Malaysia: Airbnb is seeking an agreement with Malaysia Productivity Corp (MPC) and the Ministry of Tourism, Arts and Culture over limits on short-term rentals in the country.
A statement from the company last year said that caps would hinder the growth of short-term accommodation in the country.
Currently, restrictions exist on the platform for stays between 90 and 180 days. Airbnb hopes that these new meetings can express how caps and additional red tape affect hosts and interfere with growth in the Malaysian economy.
Mike Orgill, Airbnb Asia-Pacific director of public policy, said to TheEdgeMarket: “As we talk with MPC, one of the things we want to make sure is we get those settings right for industry players. When we look at the MPC guidelines overall, it looks supportive of what has been put in place, especially for seniors and the B40 (bottom 40 income group) community to continue to participate.
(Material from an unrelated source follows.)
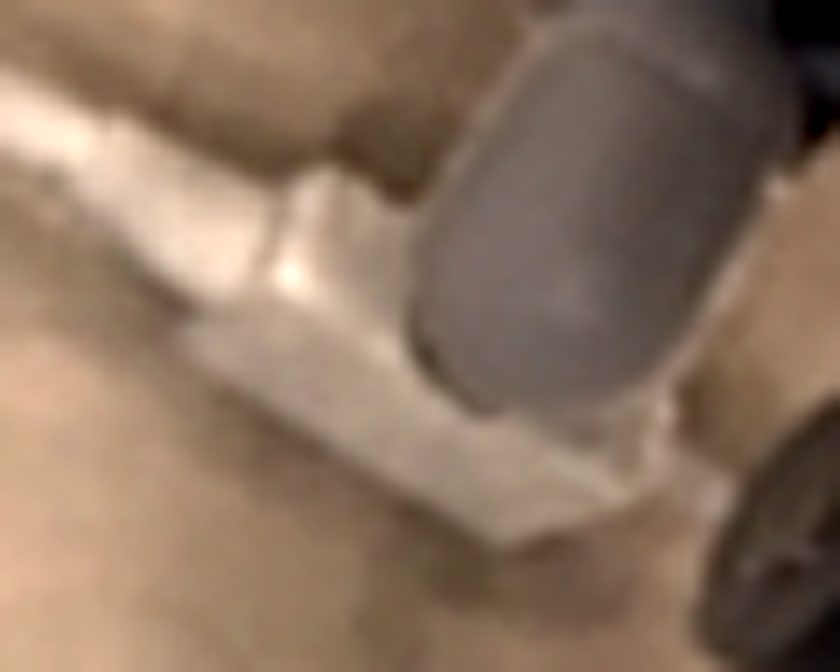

“But there are elements in it that we would continue to work with industry players and the government to ensure that the regulatory settings are appropriate as they roll them out.”
According to research from Oxford Economics, Airbnb has been a significant factor in Malaysia’s tourism industry growth, with the platform contributing RM3.9 billion directly and with Airbnb guests spending a cumulative RM11.8 billion. The study, commissioned by Airbnb, hoped to identify how the platform’s impact has grown from 2015 to 2019.
The report also highlighted how Airbnb could impact tourism post-coronavirus. The flexibility of the model could help create supply for underserved markets, especially those dislocated by the virus.
Groups like the Malaysian Budget Hotel Association noted in February that the market’s lack of regulations could be harmful to citizens. In the run up to additional possible legislation that same month, the national government lodged complaints from hoteliers and condominium owners over the platform’s role in Malaysian society.